In the New Testament, the disciples are out on a boat and a storm rages and stirs up the sea. The waves threaten to overtake them. And Jesus calms the sea. It happened twice. In one of the episodes, he even walks on the water. The disciples marvel that Jesus is one who can bring peace amid chaos. The point is to trust in the one who has brought us safe thus far.

Use your faith to find that peace that surpasses all understanding. That even when the waves are crashing in on you there is a sense that they won’t overtake you. We ride in the boat of a captain who’s got us.

Rules–guardrails or weapons?

Faith provides our need for structure in other ways, too. We have commandments. In the Bible, after they escaped from slavery in Egypt, God gave the Hebrew people guidance on how to comport themselves so that they wouldn’t slip into the kind of domination and abuse of power that characterized life under Pharaoh in Egypt who made life miserable for everybody. The commandments say, “Don’t be like that! Be better than that. Be fair. Live right.”

There are many places in scripture that give thanks for this moral guidance, for the law. We have a sense of right and wrong. Boundaries, guardrails on the highway of life.

The wisdom literature found in the middle of the Bible–like in the book of Proverbs is a book of observations about what makes for a meaningful and good life. It’s kind of a list of “Do this, don’t do that” guidance for a well-lived life. Don’t gossip, tell the truth, work hard but don’t forget to take time to enjoy what God has provided, be humble, look for the needs of others. Do these things and most of the time for most people things will go smoothly. It gives order.

With Psalm 40 we can delight in what we have received—the wisdom and guidance. Yet there is also a recognition that the stuff in there can be abused. Instead of guardrails, the law is often weaponized to judge, shame and exclude.  It can be applied too rigidly, especially when one group of people use it to condemn another group. Religion also turns abusive and ugly when people use it to try to control every facet of someone else’s life. It suffocates and heads in the opposite direction of its intention.

Jesus saw this and tried to make it liberate. The two great commandments, he said, are to love God and neighbor as self. Everything else hangs on this. If it’s not loving–don’t do it.

Faith gives us a secure spot, something we can return to feel reassured, safe. With this secure place in our lives, we can engage in the rest of the week and live boldly. God has got you. Live life to the fullest, unafraid. God’s got you.

I think that is why we like this sanctuary. It feels safe. Traditional, like it has staying power.

How the Need for Certainty and Structure Can Ruin Everything

The challenge is not to get too comfy in the safe spot, lest it becomes a prison that keeps you from ever doing anything challenging.

Our need for the familiar, for something predictable and safe, can make us feel okay but limit our willingness to try new things or trap us in things that don’t give life. We will stay in a bad relationship or job or situation because it is familiar, we know what to expect, rather than risk the chaos of not knowing. There is that old saying, “The devil you know is better than the one you don’t.”

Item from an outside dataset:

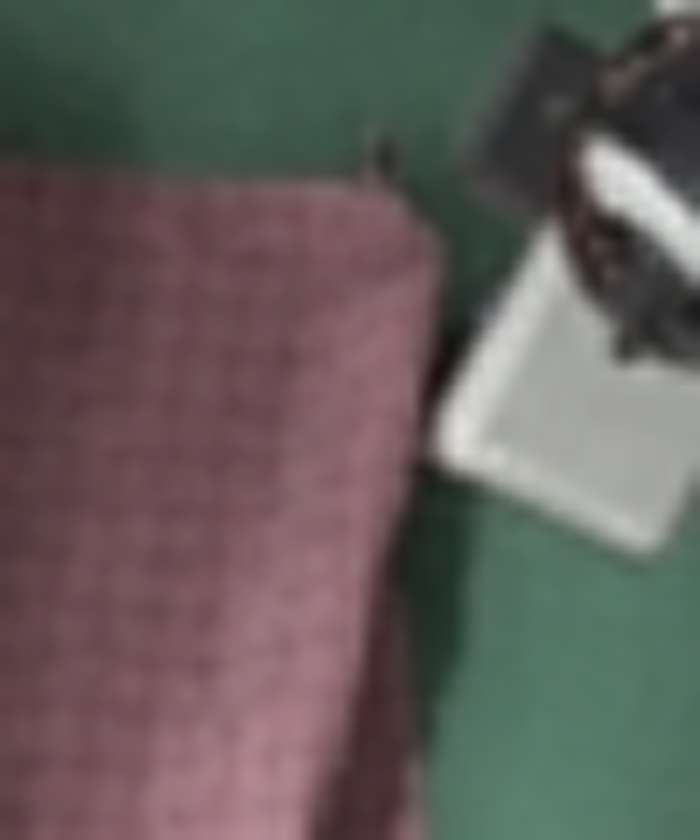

If your need for certainty and safety and control is too high, you are going to spend much of your life very frustrated. You can’t control everything. If you are inflexible you set up impossible standards and will always feel disappointed and you’ll be a real drag for other people to be around. It’s off-putting to feel like you are always being judged. It’s especially hard one feels that you are trying to control just to make you feel most at ease. Often the easiest path is just to give in because the controller has more emotional attachment to it so you let it go, first one thing then another and so on. If you feel bulldozed by someone it’s important to realize where it is coming from—and set some boundaries where you can both flourish.

If you get too comfy, protect yourself with too much certainty you run the danger of wasting your life. Beds are cozy and comfy, but if you don’t get out and really dare and live you will have wasted it.

Faith is a step into trusting despite the unknown

Although faith provides structure and meaning it’s not certainty. Faith is always a risk, a step into the darkness, the unknown. That’s why it’s called faith. Often our faith calls us to get uncomfortable, to take risks. On this MLK Sunday, we are reminded that the world doesn’t get better on its own, it takes courageous people of faith to stand up for others, to stand for justice. Assurance God’s got you might help you live a better life. What would you do if you relied on God not just trusting in your own control but to say I couldn’t do this without God? What would we do as a church? Do we have the faith to try something that without God it would be impossible? Do we live out of our faith center by daring and risking greatly? That’s where the miracles and wonders of faith happen, the really good stuff when you really rely on God.

Or will we be content to play it safe? Same old, same old.   We have a need for certainty, structure, and meaning. There are a lot of ways our faith helps us get what we need without putting us in straitjackets. Quite the opposite. It gives us that calm center from which we can act and be bold because we know we are in the hands of one who brings order out of Chaos.

Let’s end with He’s got the whole world in his hands. The harshest basin of the desert was called by the Spaniards the palm of God’s hand. Whatever hard place you are in or in you. Not alone. We can say with Paul in Romans 8. For I am convinced that neither life nor death…..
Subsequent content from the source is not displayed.